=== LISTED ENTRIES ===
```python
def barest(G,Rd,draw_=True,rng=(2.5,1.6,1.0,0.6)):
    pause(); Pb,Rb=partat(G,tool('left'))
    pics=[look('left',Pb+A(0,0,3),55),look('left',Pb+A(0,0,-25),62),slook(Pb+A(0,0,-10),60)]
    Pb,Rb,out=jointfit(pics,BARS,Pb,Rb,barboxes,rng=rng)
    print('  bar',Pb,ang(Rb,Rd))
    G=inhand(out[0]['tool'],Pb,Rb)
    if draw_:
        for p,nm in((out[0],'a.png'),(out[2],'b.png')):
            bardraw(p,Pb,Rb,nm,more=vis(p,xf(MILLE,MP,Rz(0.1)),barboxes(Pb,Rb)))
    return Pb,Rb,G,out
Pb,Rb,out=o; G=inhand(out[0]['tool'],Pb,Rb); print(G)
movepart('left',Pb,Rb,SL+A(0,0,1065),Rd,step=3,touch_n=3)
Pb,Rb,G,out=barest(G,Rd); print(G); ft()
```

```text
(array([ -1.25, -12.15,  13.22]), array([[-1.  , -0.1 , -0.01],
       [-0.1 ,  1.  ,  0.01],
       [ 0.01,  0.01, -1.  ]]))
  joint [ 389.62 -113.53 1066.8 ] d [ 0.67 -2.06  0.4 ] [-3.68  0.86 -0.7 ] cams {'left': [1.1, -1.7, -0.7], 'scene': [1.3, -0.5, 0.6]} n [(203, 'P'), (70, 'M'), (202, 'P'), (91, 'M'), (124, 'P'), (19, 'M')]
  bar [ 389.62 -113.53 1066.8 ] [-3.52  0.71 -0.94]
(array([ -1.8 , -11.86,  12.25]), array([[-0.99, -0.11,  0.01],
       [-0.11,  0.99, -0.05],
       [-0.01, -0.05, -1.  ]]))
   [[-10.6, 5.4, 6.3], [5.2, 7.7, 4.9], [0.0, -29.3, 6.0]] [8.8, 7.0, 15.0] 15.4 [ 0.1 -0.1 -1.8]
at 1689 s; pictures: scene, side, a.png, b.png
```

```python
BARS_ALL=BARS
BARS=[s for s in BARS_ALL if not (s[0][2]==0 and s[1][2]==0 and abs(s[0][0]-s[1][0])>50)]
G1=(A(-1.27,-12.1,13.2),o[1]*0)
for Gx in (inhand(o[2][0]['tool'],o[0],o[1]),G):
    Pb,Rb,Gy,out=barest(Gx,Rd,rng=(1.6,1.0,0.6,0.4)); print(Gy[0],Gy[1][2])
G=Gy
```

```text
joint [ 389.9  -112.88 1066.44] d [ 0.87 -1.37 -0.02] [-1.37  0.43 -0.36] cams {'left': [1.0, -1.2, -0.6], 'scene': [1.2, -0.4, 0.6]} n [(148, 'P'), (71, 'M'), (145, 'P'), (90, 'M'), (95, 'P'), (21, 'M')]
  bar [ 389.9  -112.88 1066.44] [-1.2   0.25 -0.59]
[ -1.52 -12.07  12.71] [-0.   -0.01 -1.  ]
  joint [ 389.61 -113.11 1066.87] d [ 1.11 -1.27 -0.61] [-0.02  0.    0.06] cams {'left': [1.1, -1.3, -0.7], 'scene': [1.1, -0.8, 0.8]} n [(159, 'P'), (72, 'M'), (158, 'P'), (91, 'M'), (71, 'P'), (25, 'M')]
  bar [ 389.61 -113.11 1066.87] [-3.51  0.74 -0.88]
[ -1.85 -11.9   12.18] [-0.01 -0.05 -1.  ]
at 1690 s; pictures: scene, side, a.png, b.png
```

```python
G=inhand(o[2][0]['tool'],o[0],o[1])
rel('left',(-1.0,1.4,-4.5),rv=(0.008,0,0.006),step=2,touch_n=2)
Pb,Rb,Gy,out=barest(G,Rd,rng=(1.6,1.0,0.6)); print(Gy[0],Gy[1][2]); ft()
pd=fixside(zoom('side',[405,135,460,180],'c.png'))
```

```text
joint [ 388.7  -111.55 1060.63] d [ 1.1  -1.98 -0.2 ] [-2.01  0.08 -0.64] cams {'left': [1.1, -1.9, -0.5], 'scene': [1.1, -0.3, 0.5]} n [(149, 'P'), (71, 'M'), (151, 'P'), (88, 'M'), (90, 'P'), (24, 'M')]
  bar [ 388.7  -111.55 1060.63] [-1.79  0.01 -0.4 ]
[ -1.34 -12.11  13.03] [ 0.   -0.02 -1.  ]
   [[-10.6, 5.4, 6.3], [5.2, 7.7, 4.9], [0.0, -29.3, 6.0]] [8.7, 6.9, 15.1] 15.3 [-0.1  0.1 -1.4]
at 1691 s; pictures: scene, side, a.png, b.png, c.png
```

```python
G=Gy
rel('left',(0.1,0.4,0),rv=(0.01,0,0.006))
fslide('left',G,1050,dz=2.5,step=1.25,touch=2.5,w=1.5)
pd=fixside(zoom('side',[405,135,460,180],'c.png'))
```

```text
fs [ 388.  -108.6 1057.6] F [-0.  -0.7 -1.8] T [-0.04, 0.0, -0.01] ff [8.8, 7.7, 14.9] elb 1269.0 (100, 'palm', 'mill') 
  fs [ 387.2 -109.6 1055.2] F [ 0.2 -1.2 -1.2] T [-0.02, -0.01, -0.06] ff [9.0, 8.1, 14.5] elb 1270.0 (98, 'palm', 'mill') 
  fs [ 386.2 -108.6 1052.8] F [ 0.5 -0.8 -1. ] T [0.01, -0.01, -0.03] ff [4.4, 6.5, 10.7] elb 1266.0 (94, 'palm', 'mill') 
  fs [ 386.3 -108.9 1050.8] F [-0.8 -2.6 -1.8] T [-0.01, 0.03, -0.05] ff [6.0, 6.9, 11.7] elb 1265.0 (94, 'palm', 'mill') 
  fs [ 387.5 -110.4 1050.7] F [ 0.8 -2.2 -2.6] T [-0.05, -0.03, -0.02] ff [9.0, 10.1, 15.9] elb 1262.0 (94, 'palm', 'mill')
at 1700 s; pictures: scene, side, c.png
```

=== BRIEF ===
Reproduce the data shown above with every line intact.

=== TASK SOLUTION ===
```python
def barest(G,Rd,draw_=True,rng=(2.5,1.6,1.0,0.6)):
    pause(); Pb,Rb=partat(G,tool('left'))
    pics=[look('left',Pb+A(0,0,3),55),look('left',Pb+A(0,0,-25),62),slook(Pb+A(0,0,-10),60)]
    Pb,Rb,out=jointfit(pics,BARS,Pb,Rb,barboxes,rng=rng)
    print('  bar',Pb,ang(Rb,Rd))
    G=inhand(out[0]['tool'],Pb,Rb)
    if draw_:
        for p,nm in((out[0],'a.png'),(out[2],'b.png')):
            bardraw(p,Pb,Rb,nm,more=vis(p,xf(MILLE,MP,Rz(0.1)),barboxes(Pb,Rb)))
    return Pb,Rb,G,out
Pb,Rb,out=o; G=inhand(out[0]['tool'],Pb,Rb); print(G)
movepart('left',Pb,Rb,SL+A(0,0,1065),Rd,step=3,touch_n=3)
Pb,Rb,G,out=barest(G,Rd); print(G); ft()
```

```text
(array([ -1.25, -12.15,  13.22]), array([[-1.  , -0.1 , -0.01],
       [-0.1 ,  1.  ,  0.01],
       [ 0.01,  0.01, -1.  ]]))
  joint [ 389.62 -113.53 1066.8 ] d [ 0.67 -2.06  0.4 ] [-3.68  0.86 -0.7 ] cams {'left': [1.1, -1.7, -0.7], 'scene': [1.3, -0.5, 0.6]} n [(203, 'P'), (70, 'M'), (202, 'P'), (91, 'M'), (124, 'P'), (19, 'M')]
  bar [ 389.62 -113.53 1066.8 ] [-3.52  0.71 -0.94]
(array([ -1.8 , -11.86,  12.25]), array([[-0.99, -0.11,  0.01],
       [-0.11,  0.99, -0.05],
       [-0.01, -0.05, -1.  ]]))
   [[-10.6, 5.4, 6.3], [5.2, 7.7, 4.9], [0.0, -29.3, 6.0]] [8.8, 7.0, 15.0] 15.4 [ 0.1 -0.1 -1.8]
at 1689 s; pictures: scene, side, a.png, b.png
```

```python
BARS_ALL=BARS
BARS=[s for s in BARS_ALL if not (s[0][2]==0 and s[1][2]==0 and abs(s[0][0]-s[1][0])>50)]
G1=(A(-1.27,-12.1,13.2),o[1]*0)
for Gx in (inhand(o[2][0]['tool'],o[0],o[1]),G):
    Pb,Rb,Gy,out=barest(Gx,Rd,rng=(1.6,1.0,0.6,0.4)); print(Gy[0],Gy[1][2])
G=Gy
```

```text
joint [ 389.9  -112.88 1066.44] d [ 0.87 -1.37 -0.02] [-1.37  0.43 -0.36] cams {'left': [1.0, -1.2, -0.6], 'scene': [1.2, -0.4, 0.6]} n [(148, 'P'), (71, 'M'), (145, 'P'), (90, 'M'), (95, 'P'), (21, 'M')]
  bar [ 389.9  -112.88 1066.44] [-1.2   0.25 -0.59]
[ -1.52 -12.07  12.71] [-0.   -0.01 -1.  ]
  joint [ 389.61 -113.11 1066.87] d [ 1.11 -1.27 -0.61] [-0.02  0.    0.06] cams {'left': [1.1, -1.3, -0.7], 'scene': [1.1, -0.8, 0.8]} n [(159, 'P'), (72, 'M'), (158, 'P'), (91, 'M'), (71, 'P'), (25, 'M')]
  bar [ 389.61 -113.11 1066.87] [-3.51  0.74 -0.88]
[ -1.85 -11.9   12.18] [-0.01 -0.05 -1.  ]
at 1690 s; pictures: scene, side, a.png, b.png
```

```python
G=inhand(o[2][0]['tool'],o[0],o[1])
rel('left',(-1.0,1.4,-4.5),rv=(0.008,0,0.006),step=2,touch_n=2)
Pb,Rb,Gy,out=barest(G,Rd,rng=(1.6,1.0,0.6)); print(Gy[0],Gy[1][2]); ft()
pd=fixside(zoom('side',[405,135,460,180],'c.png'))
```

```text
joint [ 388.7  -111.55 1060.63] d [ 1.1  -1.98 -0.2 ] [-2.01  0.08 -0.64] cams {'left': [1.1, -1.9, -0.5], 'scene': [1.1, -0.3, 0.5]} n [(149, 'P'), (71, 'M'), (151, 'P'), (88, 'M'), (90, 'P'), (24, 'M')]
  bar [ 388.7  -111.55 1060.63] [-1.79  0.01 -0.4 ]
[ -1.34 -12.11  13.03] [ 0.   -0.02 -1.  ]
   [[-10.6, 5.4, 6.3], [5.2, 7.7, 4.9], [0.0, -29.3, 6.0]] [8.7, 6.9, 15.1] 15.3 [-0.1  0.1 -1.4]
at 1691 s; pictures: scene, side, a.png, b.png, c.png
```

```python
G=Gy
rel('left',(0.1,0.4,0),rv=(0.01,0,0.006))
fslide('left',G,1050,dz=2.5,step=1.25,touch=2.5,w=1.5)
pd=fixside(zoom('side',[405,135,460,180],'c.png'))
```

```text
fs [ 388.  -108.6 1057.6] F [-0.  -0.7 -1.8] T [-0.04, 0.0, -0.01] ff [8.8, 7.7, 14.9] elb 1269.0 (100, 'palm', 'mill') 
  fs [ 387.2 -109.6 1055.2] F [ 0.2 -1.2 -1.2] T [-0.02, -0.01, -0.06] ff [9.0, 8.1, 14.5] elb 1270.0 (98, 'palm', 'mill') 
  fs [ 386.2 -108.6 1052.8] F [ 0.5 -0.8 -1. ] T [0.01, -0.01, -0.03] ff [4.4, 6.5, 10.7] elb 1266.0 (94, 'palm', 'mill') 
  fs [ 386.3 -108.9 1050.8] F [-0.8 -2.6 -1.8] T [-0.01, 0.03, -0.05] ff [6.0, 6.9, 11.7] elb 1265.0 (94, 'palm', 'mill') 
  fs [ 387.5 -110.4 1050.7] F [ 0.8 -2.2 -2.6] T [-0.05, -0.03, -0.02] ff [9.0, 10.1, 15.9] elb 1262.0 (94, 'palm', 'mill')
at 1700 s; pictures: scene, side, c.png
```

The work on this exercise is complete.